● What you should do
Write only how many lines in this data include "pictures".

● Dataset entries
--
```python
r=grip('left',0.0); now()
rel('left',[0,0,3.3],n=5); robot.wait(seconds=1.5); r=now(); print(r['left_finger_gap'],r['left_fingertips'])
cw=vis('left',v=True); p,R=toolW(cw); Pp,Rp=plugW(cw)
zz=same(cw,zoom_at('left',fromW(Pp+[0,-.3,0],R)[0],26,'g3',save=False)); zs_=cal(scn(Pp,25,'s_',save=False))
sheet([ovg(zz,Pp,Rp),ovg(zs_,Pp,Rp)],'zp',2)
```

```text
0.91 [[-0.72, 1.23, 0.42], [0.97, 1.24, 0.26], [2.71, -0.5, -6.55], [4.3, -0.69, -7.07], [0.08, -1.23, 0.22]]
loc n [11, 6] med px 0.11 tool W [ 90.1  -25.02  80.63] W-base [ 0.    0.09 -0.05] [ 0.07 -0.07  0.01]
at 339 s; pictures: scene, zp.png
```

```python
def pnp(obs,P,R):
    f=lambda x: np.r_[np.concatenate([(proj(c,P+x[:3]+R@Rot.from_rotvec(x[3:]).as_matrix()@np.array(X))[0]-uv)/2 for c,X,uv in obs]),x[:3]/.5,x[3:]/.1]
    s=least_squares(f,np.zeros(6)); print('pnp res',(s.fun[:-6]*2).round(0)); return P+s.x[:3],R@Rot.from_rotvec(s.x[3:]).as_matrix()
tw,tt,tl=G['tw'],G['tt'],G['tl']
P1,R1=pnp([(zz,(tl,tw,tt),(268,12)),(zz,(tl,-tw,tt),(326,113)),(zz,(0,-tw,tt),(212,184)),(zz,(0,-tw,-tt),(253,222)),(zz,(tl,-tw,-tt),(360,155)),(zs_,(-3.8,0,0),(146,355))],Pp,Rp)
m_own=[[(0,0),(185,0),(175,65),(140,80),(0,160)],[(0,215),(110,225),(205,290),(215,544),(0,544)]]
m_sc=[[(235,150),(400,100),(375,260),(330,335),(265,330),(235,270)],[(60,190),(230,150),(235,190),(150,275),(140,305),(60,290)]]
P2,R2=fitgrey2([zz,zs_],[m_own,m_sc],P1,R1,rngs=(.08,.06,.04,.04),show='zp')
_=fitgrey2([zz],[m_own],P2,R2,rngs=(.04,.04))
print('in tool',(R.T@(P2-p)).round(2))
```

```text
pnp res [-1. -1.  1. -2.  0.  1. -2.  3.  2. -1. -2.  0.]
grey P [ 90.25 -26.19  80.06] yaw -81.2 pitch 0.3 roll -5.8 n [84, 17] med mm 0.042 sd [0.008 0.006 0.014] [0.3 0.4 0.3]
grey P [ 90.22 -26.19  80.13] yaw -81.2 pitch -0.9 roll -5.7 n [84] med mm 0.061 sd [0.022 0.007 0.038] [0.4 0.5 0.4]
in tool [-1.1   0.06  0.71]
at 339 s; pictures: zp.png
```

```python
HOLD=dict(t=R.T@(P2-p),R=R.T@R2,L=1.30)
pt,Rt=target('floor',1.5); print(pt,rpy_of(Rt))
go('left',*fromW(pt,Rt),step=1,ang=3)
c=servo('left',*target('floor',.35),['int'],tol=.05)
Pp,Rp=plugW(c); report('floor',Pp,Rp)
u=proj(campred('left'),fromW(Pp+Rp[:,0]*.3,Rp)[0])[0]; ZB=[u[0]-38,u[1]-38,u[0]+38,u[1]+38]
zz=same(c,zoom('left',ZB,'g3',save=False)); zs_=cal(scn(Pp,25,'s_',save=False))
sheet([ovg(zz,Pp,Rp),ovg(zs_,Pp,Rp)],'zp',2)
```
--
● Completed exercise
2